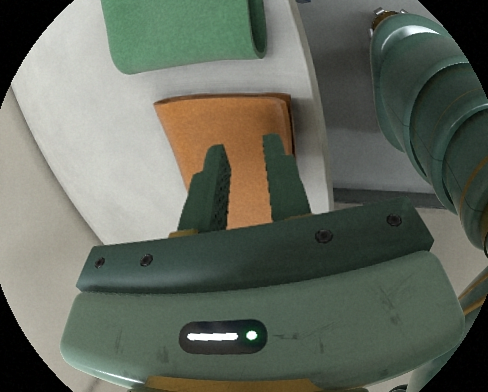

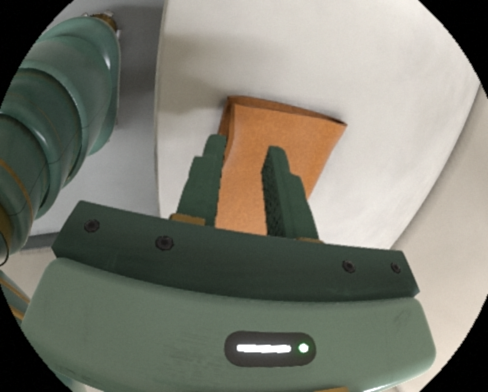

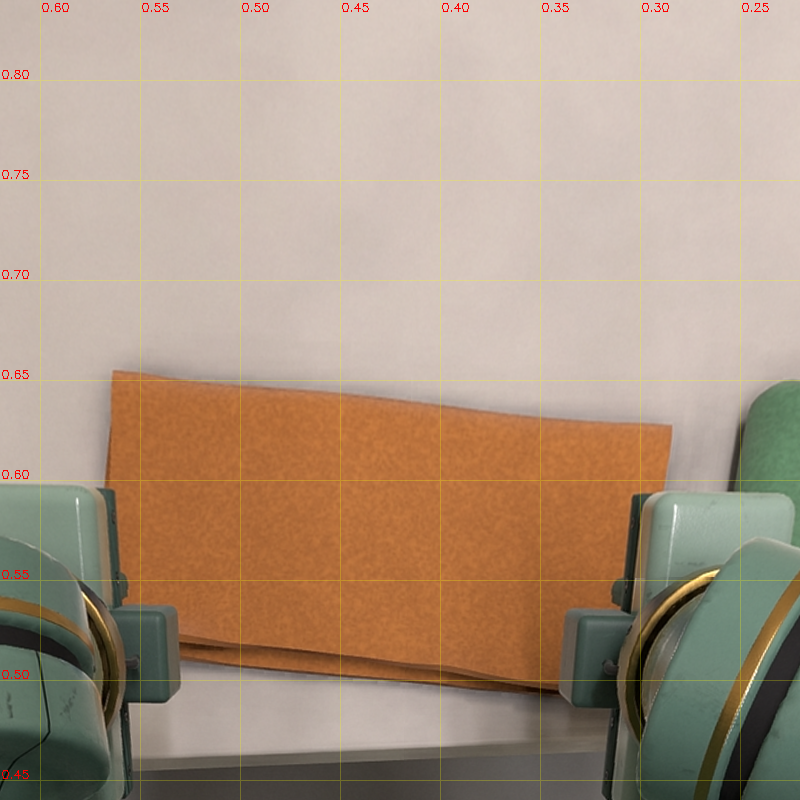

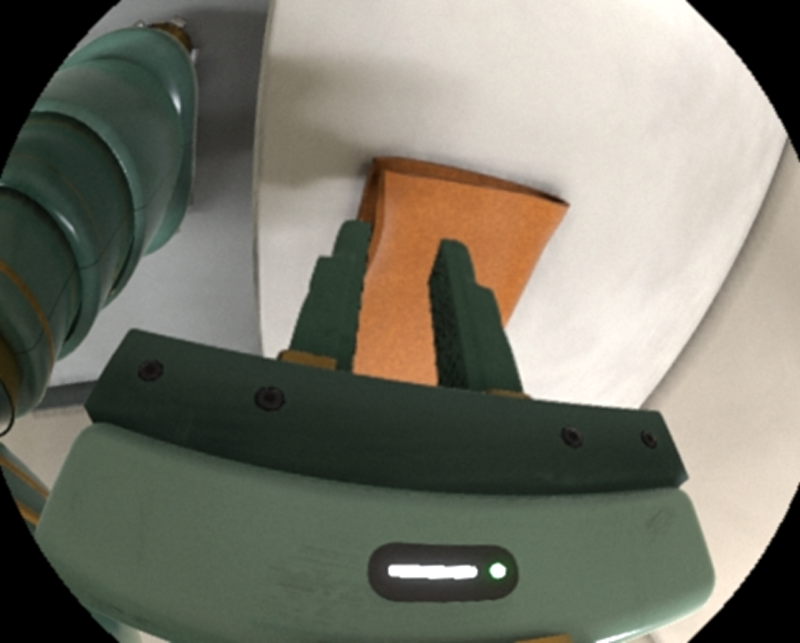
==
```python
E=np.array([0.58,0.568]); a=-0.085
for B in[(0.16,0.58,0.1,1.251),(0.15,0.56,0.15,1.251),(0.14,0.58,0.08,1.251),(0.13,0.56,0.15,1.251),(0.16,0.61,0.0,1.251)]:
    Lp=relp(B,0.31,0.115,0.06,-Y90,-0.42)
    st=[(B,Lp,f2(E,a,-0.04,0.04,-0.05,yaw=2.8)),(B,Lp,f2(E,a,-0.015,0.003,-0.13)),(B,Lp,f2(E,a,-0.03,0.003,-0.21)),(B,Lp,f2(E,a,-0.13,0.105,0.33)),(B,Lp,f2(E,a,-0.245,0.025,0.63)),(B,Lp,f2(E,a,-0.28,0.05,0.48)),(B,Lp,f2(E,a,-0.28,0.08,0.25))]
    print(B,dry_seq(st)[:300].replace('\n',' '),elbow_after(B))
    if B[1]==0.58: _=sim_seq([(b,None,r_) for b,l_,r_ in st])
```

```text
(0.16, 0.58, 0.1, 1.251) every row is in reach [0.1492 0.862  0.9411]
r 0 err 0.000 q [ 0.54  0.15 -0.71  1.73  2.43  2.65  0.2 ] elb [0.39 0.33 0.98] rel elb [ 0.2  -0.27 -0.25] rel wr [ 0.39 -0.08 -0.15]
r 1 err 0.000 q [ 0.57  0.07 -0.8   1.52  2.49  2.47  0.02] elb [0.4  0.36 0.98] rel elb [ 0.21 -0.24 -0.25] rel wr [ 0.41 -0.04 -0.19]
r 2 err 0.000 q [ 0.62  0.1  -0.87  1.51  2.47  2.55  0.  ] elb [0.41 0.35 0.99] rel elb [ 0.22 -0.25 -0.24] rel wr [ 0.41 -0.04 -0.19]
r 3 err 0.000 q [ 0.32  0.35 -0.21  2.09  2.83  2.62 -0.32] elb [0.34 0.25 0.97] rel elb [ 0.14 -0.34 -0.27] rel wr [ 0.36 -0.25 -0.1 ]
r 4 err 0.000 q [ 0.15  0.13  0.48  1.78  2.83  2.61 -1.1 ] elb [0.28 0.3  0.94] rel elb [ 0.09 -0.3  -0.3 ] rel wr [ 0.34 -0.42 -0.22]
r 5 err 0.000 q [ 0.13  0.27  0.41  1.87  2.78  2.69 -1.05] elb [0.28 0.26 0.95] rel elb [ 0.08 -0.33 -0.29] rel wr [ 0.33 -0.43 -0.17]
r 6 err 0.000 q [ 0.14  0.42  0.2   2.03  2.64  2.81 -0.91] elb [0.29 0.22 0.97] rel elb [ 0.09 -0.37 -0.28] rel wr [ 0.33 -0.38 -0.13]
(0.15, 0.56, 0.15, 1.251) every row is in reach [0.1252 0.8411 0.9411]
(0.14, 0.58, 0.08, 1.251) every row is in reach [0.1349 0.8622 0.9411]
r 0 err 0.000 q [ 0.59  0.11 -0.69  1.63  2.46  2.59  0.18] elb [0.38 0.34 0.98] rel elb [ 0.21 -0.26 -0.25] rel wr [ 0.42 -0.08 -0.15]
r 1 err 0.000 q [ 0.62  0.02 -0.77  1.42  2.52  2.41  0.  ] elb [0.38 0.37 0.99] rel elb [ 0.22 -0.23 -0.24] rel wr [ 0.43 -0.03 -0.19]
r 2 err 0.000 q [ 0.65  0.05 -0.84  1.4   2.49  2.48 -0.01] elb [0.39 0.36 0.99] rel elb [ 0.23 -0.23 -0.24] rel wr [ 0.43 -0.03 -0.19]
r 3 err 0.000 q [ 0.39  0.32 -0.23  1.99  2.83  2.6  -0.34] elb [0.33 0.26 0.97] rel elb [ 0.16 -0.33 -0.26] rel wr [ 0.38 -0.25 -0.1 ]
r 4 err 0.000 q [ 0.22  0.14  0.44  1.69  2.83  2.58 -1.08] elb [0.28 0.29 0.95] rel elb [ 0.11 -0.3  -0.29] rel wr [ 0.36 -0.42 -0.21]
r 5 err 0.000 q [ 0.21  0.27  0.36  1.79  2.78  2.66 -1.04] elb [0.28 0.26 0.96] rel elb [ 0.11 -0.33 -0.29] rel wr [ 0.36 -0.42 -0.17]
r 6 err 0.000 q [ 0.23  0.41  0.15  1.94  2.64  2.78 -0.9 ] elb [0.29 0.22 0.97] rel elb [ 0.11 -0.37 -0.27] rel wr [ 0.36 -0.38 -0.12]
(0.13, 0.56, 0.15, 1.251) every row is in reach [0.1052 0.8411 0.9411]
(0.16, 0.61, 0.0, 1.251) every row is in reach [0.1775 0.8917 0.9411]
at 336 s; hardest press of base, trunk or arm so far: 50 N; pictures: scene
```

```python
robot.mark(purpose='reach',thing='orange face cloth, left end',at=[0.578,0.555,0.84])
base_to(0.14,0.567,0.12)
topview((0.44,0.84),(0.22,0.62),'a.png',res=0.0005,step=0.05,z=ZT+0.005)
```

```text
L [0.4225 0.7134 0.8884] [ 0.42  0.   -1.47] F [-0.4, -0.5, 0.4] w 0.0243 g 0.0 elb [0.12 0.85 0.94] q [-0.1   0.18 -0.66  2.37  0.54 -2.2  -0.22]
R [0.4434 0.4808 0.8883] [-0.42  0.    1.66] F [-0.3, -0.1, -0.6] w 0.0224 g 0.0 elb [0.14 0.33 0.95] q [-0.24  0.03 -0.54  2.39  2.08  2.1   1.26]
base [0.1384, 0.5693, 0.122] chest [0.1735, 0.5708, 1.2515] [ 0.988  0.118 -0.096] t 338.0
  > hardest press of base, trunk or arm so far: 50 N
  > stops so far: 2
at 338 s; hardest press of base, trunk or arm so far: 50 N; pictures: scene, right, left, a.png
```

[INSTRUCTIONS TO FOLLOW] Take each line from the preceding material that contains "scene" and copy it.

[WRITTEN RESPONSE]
at 336 s; hardest press of base, trunk or arm so far: 50 N; pictures: scene
at 338 s; hardest press of base, trunk or arm so far: 50 N; pictures: scene, right, left, a.png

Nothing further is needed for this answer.